Он прав. Если мы не можем полностью доверять друг другу, то какой в этом смысл?
Слезы затуманивают глаза. Мейкон выгнал меня. Это ранило больнее всего. Я убралась из его комнаты так быстро, как только могла, чтобы он не увидел, как я разваливаюсь на части.

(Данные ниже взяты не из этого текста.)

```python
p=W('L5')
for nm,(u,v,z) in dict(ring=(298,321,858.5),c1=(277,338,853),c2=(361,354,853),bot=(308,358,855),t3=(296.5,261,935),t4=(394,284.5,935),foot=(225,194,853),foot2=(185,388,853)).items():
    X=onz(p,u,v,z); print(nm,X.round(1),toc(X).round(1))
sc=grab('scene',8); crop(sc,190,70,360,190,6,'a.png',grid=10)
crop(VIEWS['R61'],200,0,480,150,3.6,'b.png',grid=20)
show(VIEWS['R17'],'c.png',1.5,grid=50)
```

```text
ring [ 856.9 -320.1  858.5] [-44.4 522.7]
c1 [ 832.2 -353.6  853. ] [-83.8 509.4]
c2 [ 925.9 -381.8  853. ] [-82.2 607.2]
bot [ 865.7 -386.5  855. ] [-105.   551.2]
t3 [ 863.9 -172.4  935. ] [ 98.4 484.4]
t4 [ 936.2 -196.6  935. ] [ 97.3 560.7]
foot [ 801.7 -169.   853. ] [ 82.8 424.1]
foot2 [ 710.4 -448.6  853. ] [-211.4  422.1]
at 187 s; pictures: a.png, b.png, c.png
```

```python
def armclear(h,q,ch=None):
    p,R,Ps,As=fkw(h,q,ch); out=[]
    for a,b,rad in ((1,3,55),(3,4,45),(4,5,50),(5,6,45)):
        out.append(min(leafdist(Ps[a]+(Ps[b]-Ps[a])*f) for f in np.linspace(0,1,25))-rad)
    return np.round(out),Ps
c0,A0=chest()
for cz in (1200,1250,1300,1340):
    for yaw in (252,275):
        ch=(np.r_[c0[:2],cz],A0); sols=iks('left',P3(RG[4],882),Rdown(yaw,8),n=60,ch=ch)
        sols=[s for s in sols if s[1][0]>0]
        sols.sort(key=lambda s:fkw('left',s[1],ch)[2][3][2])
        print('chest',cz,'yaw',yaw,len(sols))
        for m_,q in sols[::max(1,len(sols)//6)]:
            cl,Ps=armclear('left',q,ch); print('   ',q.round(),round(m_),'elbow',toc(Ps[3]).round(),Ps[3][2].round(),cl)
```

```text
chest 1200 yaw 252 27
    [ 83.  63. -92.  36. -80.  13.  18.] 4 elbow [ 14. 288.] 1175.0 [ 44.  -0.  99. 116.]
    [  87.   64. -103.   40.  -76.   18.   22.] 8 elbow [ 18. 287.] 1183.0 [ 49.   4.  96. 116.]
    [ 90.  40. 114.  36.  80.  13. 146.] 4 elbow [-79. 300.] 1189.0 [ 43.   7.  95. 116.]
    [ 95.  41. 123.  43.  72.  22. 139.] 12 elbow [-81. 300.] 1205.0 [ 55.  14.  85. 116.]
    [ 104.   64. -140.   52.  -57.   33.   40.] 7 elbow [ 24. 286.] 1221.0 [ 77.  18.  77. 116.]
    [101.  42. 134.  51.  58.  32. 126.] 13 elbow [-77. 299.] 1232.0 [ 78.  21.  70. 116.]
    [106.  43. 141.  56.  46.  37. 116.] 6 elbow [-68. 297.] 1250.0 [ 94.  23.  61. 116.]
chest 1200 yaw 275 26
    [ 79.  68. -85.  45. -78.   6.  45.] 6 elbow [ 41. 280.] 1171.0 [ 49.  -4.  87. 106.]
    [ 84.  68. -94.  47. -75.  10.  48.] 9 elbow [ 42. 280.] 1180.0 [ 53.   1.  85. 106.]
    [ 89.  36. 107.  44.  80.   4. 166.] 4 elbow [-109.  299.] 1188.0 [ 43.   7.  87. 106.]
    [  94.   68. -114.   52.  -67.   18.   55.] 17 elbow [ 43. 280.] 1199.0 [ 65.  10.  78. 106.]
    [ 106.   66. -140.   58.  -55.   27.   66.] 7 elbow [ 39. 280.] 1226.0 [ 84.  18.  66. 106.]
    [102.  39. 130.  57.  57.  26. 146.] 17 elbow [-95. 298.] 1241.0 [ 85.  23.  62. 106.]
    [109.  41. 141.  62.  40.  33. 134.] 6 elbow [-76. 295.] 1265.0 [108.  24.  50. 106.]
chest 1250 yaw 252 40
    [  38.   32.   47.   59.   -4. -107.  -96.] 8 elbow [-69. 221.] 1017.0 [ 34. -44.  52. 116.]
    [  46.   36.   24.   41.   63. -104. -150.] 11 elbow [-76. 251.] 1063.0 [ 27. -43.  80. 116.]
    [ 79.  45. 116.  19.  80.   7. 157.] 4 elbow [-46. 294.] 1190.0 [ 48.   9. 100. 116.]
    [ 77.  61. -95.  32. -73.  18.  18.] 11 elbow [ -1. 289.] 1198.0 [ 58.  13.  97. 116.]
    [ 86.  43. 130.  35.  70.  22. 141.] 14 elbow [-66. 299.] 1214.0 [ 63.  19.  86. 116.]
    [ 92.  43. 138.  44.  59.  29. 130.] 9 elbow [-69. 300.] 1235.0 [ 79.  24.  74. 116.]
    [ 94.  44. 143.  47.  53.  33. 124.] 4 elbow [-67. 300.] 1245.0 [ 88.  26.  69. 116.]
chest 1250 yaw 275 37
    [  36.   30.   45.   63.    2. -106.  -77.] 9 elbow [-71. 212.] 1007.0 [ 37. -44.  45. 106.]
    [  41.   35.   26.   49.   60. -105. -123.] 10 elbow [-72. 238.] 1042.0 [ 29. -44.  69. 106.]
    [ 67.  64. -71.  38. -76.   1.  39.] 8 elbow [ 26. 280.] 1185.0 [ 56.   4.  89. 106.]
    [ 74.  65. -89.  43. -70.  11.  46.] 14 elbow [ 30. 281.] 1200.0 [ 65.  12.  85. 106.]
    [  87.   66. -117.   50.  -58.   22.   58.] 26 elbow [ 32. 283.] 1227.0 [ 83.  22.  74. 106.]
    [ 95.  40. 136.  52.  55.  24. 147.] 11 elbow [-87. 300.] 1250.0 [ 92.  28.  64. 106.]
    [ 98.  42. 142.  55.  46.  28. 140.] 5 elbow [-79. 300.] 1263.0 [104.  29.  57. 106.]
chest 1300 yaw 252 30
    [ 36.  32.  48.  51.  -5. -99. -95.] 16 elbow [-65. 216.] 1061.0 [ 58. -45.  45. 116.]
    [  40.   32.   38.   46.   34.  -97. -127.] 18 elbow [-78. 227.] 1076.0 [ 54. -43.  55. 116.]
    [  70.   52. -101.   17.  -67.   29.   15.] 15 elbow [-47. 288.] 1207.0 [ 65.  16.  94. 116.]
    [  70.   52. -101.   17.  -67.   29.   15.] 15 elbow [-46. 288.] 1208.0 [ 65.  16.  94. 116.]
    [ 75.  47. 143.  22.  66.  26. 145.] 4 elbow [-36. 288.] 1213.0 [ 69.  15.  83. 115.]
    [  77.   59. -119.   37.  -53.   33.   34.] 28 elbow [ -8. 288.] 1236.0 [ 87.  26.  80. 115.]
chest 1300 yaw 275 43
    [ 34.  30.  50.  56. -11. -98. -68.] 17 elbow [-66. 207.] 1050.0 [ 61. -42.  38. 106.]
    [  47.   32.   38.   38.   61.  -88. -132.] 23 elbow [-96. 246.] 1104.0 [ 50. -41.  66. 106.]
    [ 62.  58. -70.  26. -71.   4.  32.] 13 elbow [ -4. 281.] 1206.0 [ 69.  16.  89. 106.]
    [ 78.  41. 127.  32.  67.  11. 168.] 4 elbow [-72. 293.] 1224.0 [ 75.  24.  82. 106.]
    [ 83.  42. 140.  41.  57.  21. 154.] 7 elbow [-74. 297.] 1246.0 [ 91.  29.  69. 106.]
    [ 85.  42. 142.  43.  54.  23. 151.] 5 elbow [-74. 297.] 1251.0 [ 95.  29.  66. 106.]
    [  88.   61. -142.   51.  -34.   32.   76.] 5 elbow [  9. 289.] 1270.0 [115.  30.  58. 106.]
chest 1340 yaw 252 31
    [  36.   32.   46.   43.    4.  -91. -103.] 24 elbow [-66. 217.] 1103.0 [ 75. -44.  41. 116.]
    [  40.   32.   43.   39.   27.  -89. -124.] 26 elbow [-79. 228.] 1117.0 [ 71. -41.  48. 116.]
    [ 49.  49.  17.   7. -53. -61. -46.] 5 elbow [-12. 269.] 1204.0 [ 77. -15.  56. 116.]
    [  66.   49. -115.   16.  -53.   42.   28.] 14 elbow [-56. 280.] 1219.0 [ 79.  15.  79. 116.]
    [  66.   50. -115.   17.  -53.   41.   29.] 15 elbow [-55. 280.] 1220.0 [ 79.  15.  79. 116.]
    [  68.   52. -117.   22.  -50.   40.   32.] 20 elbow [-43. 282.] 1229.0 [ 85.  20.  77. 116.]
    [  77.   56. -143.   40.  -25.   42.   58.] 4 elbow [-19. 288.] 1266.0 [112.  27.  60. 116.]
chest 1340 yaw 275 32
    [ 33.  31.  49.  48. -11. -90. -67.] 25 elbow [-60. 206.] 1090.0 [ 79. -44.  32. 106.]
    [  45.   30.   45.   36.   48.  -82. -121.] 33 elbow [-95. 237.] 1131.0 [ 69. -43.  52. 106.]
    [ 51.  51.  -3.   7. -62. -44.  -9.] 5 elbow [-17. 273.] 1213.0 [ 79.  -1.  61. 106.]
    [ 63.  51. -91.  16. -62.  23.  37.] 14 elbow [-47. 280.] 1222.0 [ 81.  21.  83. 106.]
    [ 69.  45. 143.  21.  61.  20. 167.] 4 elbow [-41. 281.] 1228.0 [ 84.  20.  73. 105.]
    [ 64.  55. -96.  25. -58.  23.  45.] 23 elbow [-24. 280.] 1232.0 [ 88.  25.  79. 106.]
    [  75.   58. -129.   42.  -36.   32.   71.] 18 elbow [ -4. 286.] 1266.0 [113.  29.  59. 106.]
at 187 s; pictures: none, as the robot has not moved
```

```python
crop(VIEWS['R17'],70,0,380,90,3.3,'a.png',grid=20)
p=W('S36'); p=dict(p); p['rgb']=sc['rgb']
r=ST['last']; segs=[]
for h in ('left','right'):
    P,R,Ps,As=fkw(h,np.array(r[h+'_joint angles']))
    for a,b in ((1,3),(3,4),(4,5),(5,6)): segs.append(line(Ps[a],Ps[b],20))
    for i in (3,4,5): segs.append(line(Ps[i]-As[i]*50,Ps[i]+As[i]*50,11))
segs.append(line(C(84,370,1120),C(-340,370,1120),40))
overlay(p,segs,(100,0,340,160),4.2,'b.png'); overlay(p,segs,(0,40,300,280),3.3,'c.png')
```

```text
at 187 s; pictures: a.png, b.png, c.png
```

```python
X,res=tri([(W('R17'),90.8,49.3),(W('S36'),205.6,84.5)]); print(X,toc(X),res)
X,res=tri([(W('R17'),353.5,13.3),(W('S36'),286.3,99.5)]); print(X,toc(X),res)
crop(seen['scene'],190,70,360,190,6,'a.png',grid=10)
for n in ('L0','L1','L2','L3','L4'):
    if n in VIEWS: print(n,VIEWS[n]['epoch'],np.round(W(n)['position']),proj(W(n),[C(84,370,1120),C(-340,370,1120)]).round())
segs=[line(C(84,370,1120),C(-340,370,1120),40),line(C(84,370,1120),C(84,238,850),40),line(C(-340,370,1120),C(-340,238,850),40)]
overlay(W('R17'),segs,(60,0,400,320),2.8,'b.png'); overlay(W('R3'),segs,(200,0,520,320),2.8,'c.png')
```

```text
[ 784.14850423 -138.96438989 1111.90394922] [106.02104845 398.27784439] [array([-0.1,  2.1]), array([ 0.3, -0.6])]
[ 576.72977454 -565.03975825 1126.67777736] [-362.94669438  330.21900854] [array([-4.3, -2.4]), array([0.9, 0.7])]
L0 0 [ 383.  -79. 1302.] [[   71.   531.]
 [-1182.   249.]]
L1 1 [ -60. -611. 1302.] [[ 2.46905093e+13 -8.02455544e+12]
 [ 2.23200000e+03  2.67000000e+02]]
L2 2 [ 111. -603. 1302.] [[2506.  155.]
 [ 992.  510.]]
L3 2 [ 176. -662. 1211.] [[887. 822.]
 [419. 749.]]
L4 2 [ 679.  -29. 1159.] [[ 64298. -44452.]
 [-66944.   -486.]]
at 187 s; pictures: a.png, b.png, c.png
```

Сэм нет в доме. Я понятия не имею, куда она ушла, и, если честно, меня это не особо волнует. Я сказала Мейкону, что хочу поговорить со своей сестрой — поскольку знала, что это выведет его из себя, — но я испытываю только чувство отвращения к ней и к себе, потому что не знаю, что бы я сделала прямо сейчас.
Я направляюсь к маме, потому что, кроме отеля, мне больше некуда идти. Рыдание вырывается наружу, как только я покидаю дом Мейкона. Он стал и моим домом тоже. Я понимаю, что он зол и хочет побыть один, но оставить его в одиночестве — сродни предательству. Часть меня хочет развернуться и сказать ему: «Я никуда, черт возьми, не уйду». Но я причинила ему боль, и, если он хочет побыть один, я дам ему это.
Мама принимает меня без вопросов, хотя я знаю, что она видит, что я плакала. Она молча моет посуду, предоставляя мне минутку уединения.
Я сижу на своем обычном месте за столом, чувствуя себя двенадцатилетней. Меня так и подмывает попросить печенье с арахисовым маслом. Меня успокаивают знакомые звуки уборки и слабый аромат лимона, исходящий от дубового стола.